In their article, Hannah and Charles review recent case law in England and Wales that illustrates how the courts are adapting to the modern definition of ‘Family’.

The article was first published in the STEP Journal, Issue 3, 2022, page 70 on 6 June 2022.


It is widely reported that in recent years the number of people contesting wills has increased dramatically. One reason for this is the complicating factors associated with changes to the traditional family structure. The STEP Report Meeting the Needs of Modern Families (the Report), sponsored by TMF Group and released in November 2021, challenges legislators to adapt and modernise in order to support the needs of modern family structures.

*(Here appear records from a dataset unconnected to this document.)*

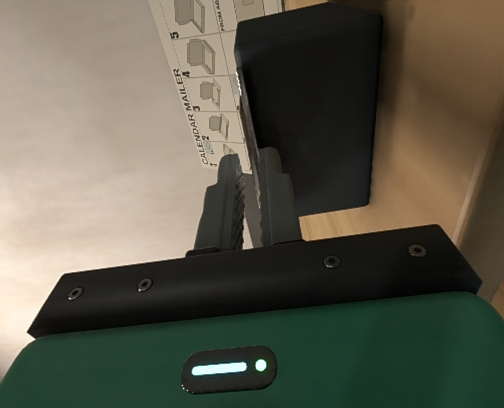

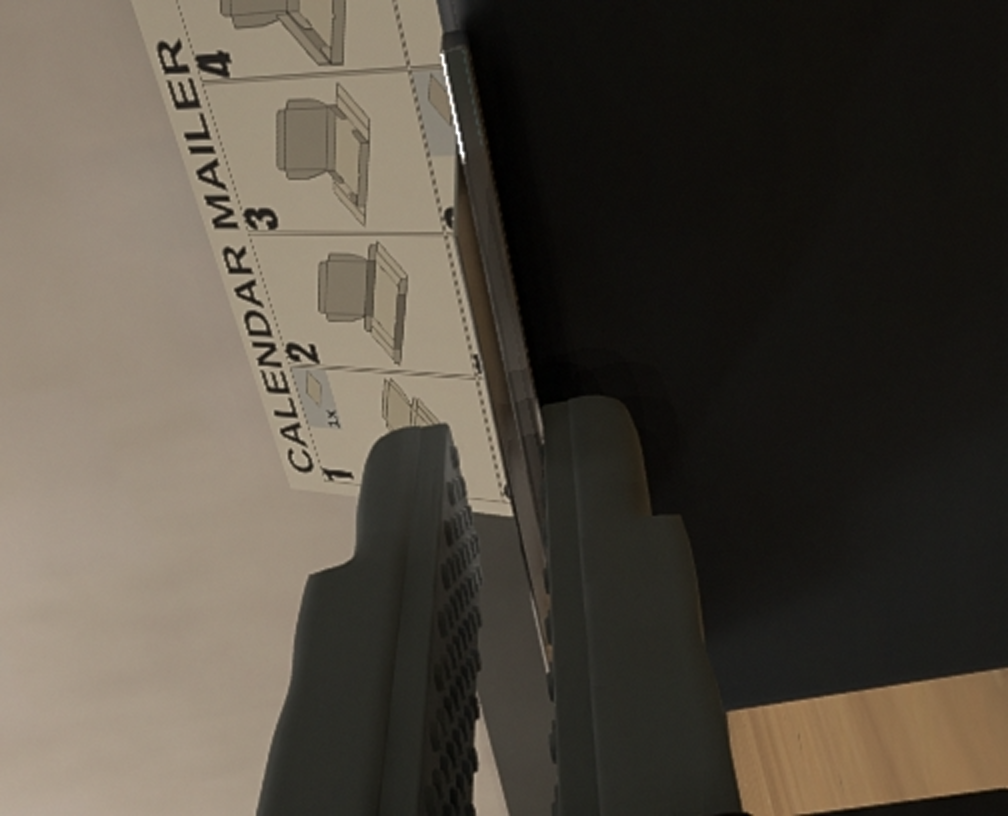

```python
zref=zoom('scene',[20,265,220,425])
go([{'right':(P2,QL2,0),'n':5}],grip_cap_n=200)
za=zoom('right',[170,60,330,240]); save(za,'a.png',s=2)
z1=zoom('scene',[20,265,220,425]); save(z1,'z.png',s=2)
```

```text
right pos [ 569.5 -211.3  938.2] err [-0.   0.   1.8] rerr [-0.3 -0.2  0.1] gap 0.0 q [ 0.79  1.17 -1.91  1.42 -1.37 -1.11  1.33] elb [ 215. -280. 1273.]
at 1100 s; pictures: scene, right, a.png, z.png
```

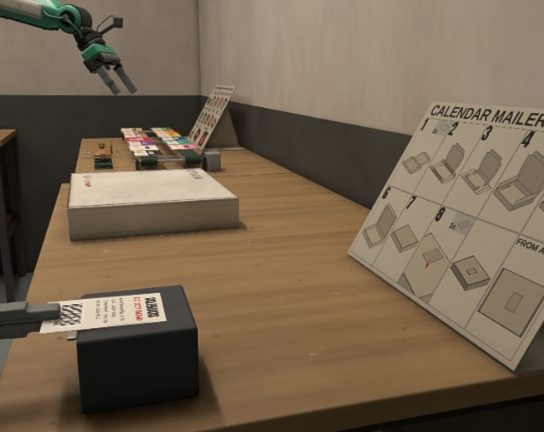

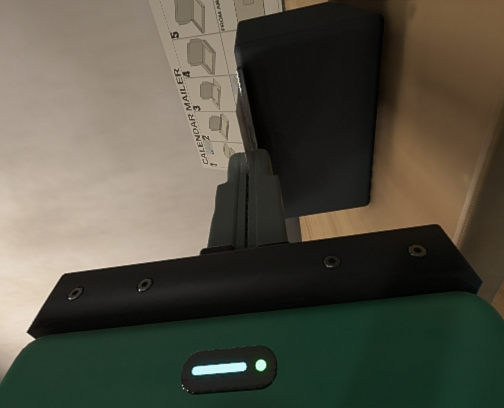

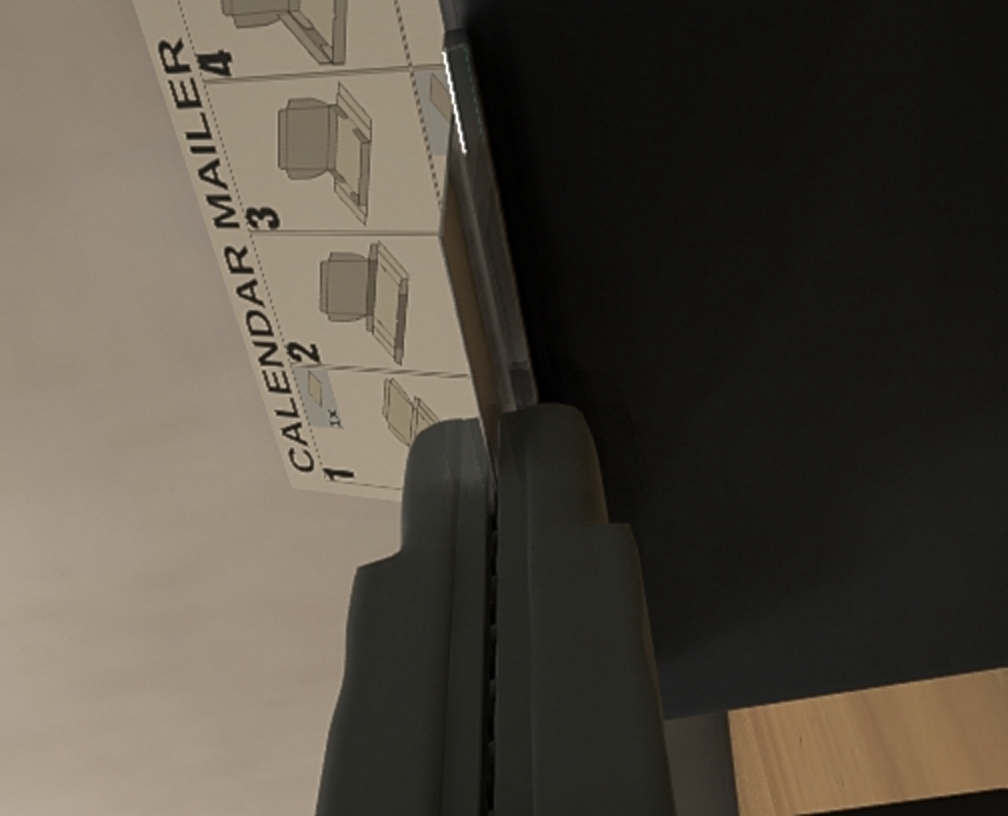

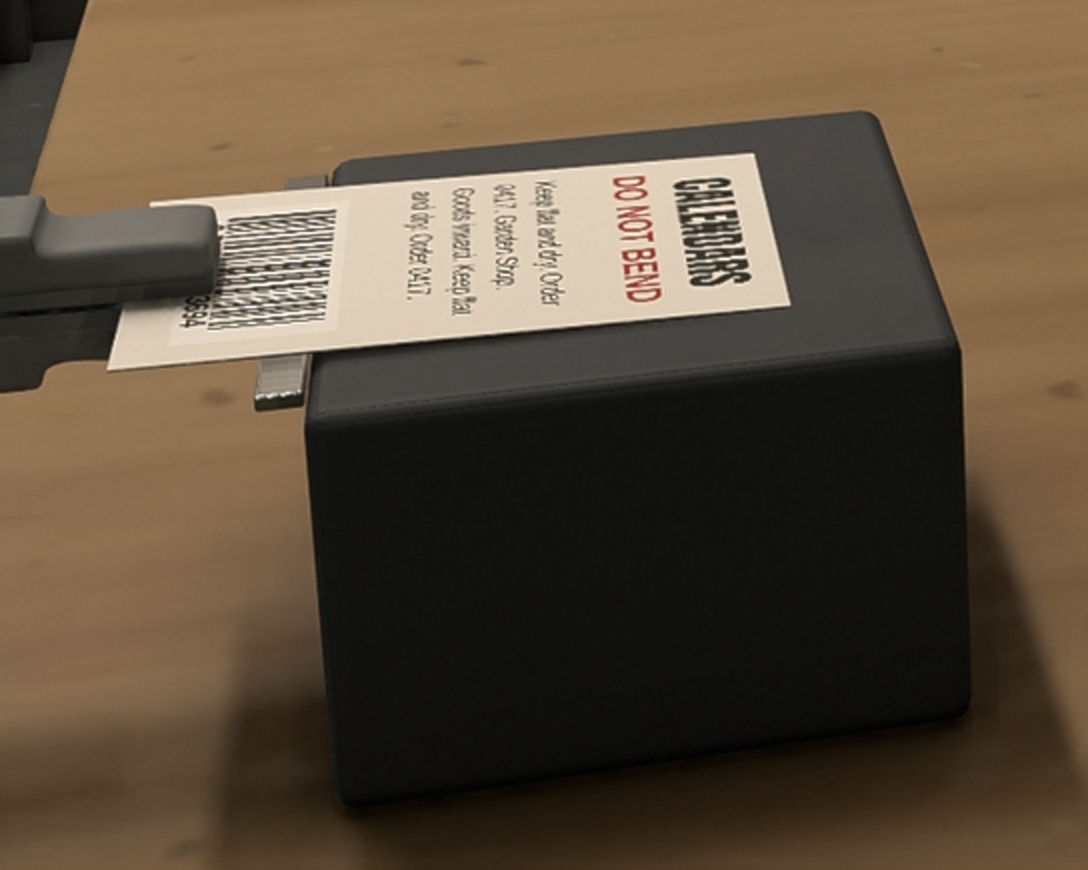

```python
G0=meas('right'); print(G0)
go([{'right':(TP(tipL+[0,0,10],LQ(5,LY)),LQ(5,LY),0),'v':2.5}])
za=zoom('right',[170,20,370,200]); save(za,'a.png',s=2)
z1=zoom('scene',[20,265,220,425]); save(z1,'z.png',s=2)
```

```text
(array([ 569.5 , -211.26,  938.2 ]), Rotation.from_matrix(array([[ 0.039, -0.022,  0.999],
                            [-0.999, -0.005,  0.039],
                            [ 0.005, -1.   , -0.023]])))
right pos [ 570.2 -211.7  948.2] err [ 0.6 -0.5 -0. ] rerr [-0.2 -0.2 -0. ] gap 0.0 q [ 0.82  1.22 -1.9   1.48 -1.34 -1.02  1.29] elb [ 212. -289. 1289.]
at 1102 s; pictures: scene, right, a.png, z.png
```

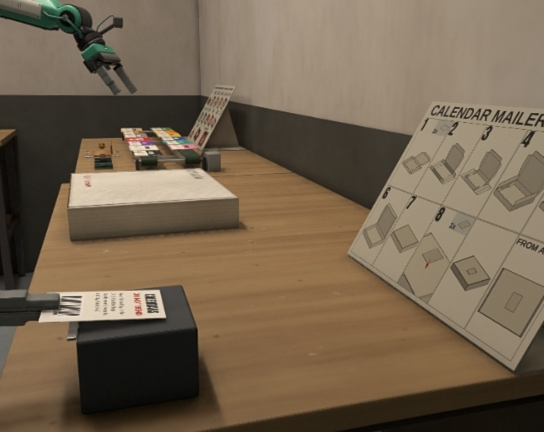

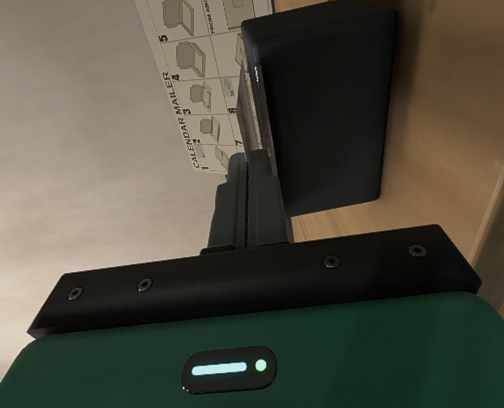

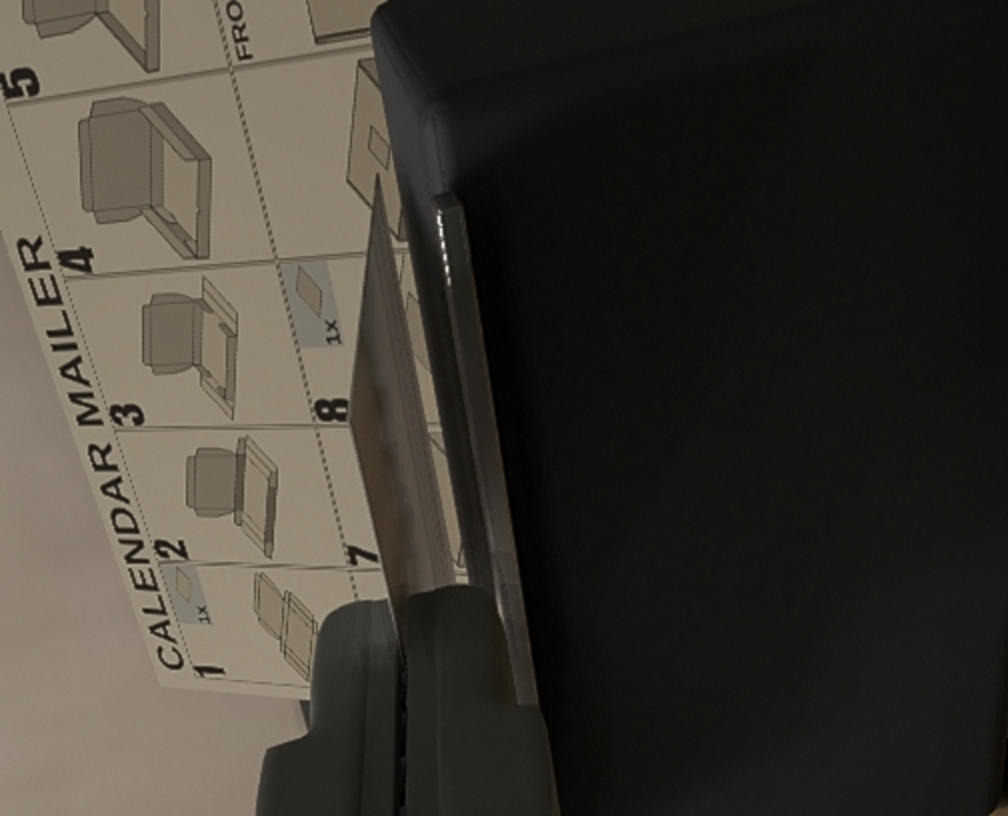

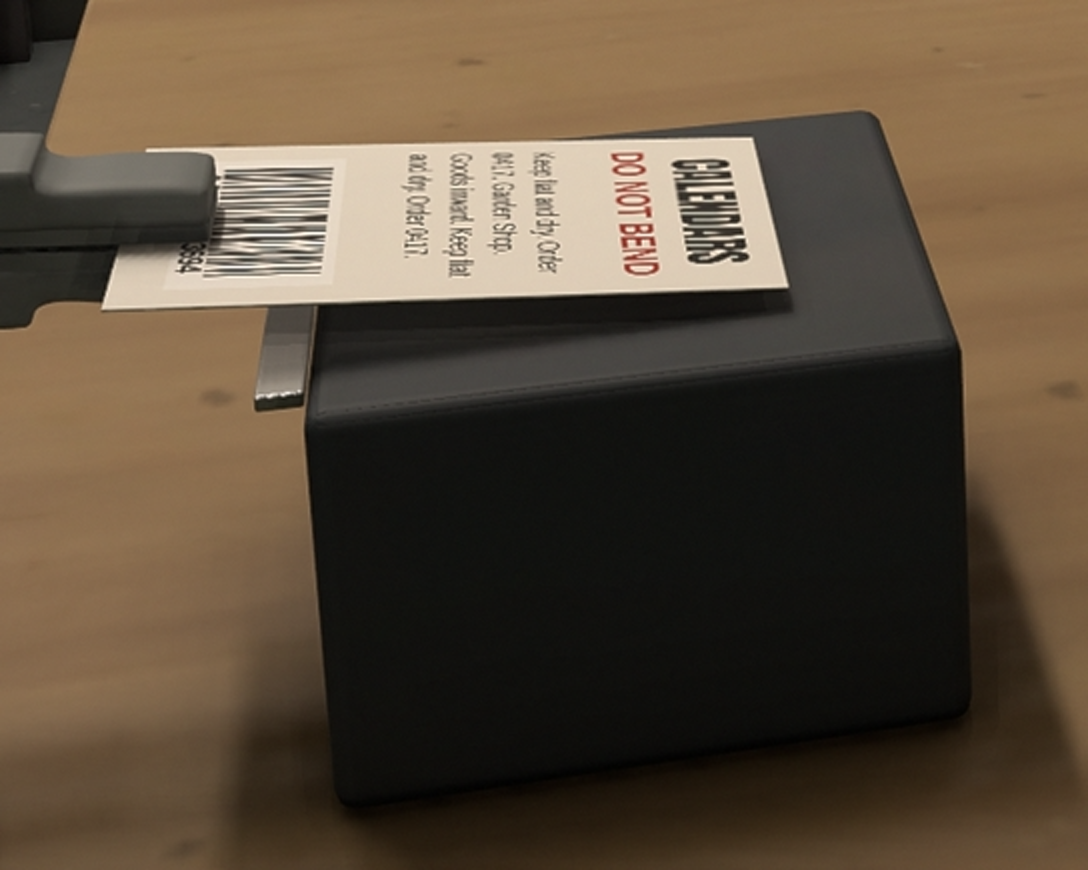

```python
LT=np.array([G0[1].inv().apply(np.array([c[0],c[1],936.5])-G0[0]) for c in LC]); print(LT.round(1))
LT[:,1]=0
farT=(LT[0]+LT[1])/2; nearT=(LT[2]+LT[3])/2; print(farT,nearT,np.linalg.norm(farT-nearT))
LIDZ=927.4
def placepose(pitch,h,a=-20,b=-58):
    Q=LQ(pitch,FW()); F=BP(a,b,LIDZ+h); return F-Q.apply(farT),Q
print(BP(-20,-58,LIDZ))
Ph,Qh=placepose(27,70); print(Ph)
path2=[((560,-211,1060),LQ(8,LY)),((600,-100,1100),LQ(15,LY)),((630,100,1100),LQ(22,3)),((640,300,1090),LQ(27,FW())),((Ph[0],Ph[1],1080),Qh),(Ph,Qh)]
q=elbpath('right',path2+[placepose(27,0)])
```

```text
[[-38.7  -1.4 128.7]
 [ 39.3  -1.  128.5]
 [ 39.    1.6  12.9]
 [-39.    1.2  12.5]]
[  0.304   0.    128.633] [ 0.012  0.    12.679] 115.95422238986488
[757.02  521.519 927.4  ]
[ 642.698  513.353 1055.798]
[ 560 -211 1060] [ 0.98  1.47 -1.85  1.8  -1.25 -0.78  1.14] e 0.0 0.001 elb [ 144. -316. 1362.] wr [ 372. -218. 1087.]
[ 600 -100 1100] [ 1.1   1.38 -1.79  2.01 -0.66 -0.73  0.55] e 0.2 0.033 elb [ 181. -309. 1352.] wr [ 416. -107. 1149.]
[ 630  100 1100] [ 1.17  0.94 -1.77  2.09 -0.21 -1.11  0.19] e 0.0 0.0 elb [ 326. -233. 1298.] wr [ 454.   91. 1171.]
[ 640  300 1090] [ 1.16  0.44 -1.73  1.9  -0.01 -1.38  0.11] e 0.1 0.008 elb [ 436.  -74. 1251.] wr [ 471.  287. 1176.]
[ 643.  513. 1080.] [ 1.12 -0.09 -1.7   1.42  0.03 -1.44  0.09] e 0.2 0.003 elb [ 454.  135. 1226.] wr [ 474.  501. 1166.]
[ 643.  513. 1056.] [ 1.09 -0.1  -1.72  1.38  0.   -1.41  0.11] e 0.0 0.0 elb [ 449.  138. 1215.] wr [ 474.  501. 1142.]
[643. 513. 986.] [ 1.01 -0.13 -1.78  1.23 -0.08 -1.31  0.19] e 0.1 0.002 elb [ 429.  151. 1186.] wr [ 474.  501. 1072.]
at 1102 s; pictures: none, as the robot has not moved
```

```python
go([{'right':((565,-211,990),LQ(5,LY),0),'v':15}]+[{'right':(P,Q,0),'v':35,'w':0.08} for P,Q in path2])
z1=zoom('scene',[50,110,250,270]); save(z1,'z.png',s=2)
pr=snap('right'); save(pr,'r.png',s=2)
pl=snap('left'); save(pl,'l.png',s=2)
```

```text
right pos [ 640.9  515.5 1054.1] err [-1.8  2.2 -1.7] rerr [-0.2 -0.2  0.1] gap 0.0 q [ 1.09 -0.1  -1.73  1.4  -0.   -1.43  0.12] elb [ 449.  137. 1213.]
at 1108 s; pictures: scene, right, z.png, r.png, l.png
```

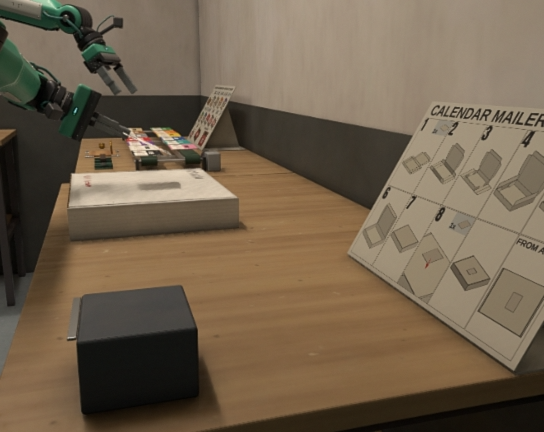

This article focuses on some of the key legal principles surrounding trust, inheritance and succession disputes in England and Wales and considers how current case law is adapting to the changing definition of the ‘family’.

How estates can be challenged

Notwithstanding the long-standing principle of testamentary freedom in England and Wales, there are numerous ways for an aggrieved party to challenge a will, for example:

  • lack of proper formalities;
  • lack of capacity or lack of knowledge of approval;
  • fraud or undue influence; and/or
  • subsequent revocation.

Of course, different conditions must be satisfied in order to bring a successful claim in the various categories. Although this article cannot examine the types of challenge in detail, it touches on some recent examples that demonstrate that some older wills or deeds containing prescriptive definitions about family members, or the intestacy rules, are not always beneficial for modern family structures.

Additionally, where a person dies domiciled in England and Wales, a claim may be brought under the Inheritance (Provision for Family and Dependants) Act 1975 (the 1975 Act). The 1975 Act provides a mechanism for various categories of person to bring a claim against the deceased’s estate where they are left without ‘reasonable’ financial provision. This could be a spouse or civil partner, ex-spouse or ex-civil partner, child, ‘child of the family’ or someone maintained by the deceased. The claimant must show that the provision made for them was not sufficient to be reasonable, and for everyone other than spouses or civil partners, the provision made under the 1975 Act will be restricted to maintenance (and balanced against the needs of other beneficiaries or claimants).

How the law is adapting to the definition of ‘Family’ in the modern era

For a long time, the law in England and Wales has tried to evolve with changing norms. An example of this is the introduction of the Legitimacy Act 1976, which broadened the default definition of children to include legitimate, illegitimate, legitimated and adopted children (together ‘child’ or ‘children’). Another example is the 1975 Act, which was amended as recently as 2014, and was preceded by legislation that only allowed spouses and certain children to benefit. As the Report shows, there has been a shift away from the traditional family structure of a heterosexual couple and their biological children, and a rise of blended families (i.e., those brought together over time by new relationships).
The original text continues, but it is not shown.